Armed with bows, arrows, and heavy wooden clubs, roughly a dozen indigenous men of the Munduruku tribe take shifts guarding the entrance to the construction site of the world's third-largest dam, the Belo Monte. Together with 170 indigenous protestors of various tribes, including women and children, the Munduruku have forced all construction to a halt. It is their second occupation of the dam this month, and this time, they say they will not leave until they have talked to the president of Brazil herself, Dilma Rousseff.

After 20 years of protest against the Belo Monte Dam, construction of the controversial hydroelectric project is reaching its peak this year, sparking indigenous fears over future plans to dam Amazonian rivers. Studies for three dams on the Tapajos River, a tributary of the Amazon, are currently being conducted in Munduruku territory without indigenous permission.

"We're trying to fight ahead of time, so we won't have to deal with what is already happening here," says Akay Biorebo, a Munduruku warrior. He gestures at the bare cliffs of dirt behind him, where the land is being prepared for the main turbines of the Belo Monte Dam, being built on the Big Bend of the Xingu River.

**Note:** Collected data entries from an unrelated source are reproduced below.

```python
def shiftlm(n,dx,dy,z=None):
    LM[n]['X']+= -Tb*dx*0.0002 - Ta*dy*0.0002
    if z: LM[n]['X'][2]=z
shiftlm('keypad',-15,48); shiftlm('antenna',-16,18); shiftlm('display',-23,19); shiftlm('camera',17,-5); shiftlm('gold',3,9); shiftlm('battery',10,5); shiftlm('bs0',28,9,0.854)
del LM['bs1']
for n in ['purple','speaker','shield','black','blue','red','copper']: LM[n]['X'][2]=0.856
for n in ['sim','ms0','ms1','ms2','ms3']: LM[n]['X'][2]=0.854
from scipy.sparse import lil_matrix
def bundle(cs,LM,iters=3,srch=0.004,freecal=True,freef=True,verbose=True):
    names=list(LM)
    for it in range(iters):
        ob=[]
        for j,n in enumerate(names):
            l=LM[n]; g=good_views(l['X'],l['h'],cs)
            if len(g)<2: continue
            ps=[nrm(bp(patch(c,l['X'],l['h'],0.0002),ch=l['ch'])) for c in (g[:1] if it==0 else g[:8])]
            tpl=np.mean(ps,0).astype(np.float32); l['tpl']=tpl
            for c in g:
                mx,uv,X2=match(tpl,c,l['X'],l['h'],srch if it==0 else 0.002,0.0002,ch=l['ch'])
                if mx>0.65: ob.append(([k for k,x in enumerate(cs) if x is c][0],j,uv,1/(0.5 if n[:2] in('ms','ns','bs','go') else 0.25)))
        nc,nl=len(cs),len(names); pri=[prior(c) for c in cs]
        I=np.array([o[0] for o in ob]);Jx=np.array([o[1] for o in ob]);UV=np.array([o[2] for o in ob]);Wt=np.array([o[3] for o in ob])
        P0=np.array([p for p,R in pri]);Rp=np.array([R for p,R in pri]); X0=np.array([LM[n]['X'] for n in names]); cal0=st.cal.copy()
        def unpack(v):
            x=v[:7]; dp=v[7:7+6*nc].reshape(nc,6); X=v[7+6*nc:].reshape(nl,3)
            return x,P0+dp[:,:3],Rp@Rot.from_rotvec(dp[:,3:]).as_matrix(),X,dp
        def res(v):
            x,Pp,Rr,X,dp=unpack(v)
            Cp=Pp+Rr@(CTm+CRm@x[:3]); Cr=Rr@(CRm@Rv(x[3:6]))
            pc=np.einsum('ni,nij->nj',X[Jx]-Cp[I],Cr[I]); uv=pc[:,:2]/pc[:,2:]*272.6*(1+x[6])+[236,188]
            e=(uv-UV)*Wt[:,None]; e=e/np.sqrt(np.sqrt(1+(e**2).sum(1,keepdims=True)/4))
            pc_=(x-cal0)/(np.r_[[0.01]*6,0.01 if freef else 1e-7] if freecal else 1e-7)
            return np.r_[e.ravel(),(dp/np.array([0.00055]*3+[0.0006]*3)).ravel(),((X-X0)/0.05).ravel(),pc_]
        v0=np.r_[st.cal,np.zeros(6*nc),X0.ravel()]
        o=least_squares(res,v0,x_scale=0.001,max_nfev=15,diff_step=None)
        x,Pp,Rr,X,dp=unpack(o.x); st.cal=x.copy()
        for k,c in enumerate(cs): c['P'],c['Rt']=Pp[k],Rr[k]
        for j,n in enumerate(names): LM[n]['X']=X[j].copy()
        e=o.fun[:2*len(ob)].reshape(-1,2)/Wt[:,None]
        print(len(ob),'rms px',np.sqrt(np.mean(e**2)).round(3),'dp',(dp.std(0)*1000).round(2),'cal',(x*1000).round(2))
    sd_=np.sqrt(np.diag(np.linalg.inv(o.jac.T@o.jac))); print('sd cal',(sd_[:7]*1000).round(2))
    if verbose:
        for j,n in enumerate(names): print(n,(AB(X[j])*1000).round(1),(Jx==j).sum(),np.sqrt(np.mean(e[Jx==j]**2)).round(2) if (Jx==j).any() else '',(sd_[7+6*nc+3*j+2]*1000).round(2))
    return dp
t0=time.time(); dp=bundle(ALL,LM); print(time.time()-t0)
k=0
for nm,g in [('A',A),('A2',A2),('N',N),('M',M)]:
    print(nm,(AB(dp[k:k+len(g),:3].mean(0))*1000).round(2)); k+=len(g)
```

Indigenous groups of the Xingu region claim that licenses for Belo Monte were granted without proper consultation of indigenous peoples, whose lands surround the dam site. There are currently over 50 lawsuits held up in regional and federal courts challenging the legality of the dam while construction forges on. Now, other Amazon tribes such as the Munduruku fear that Belo Monte has set a precedent for development and construction without consultation.

"The government is disrespecting the law," says Biorebo. "The government is disrespecting the indigenous rights of the Brazilian Constitution of 1988."

Biorebo cited Article 231 of the Constitution, which guarantees indigenous peoples' right to their traditional lifestyles and the right to live permanently on their traditional lands. But the government is using force--deploying military police, for example--to support dam studies conducted on indigenous territories.

"These people are coming onto our land without our permission," Biorebo says. "But we're united here, with one voice, to show that this is happening. We hope that this will give us a chance to talk to Dilma."

On May 2, the Munduruku banded together with the Kayapo, Xipaia, Arara, and other indigenous groups in the area to occupy Belo Monte with the same demand: for the government to respect constitutional indigenous rights. The occupiers left the site peacefully when they were offered a meeting with Secretariat-General for the Presidency, Gilberto Carvalho. But the meeting never happened. Now occupiers say they won't leave until they begin a dialogue with Rousseff or one of her secretaries.

"We're here waiting for Dilma to come to talk to us. That's not too much to ask, is it?" says Kaba Remuybu, a leader of the Munduruku.

The tribes say they have come prepared to occupy the site for months, and that they will not be removed peacefully unless their demands are met.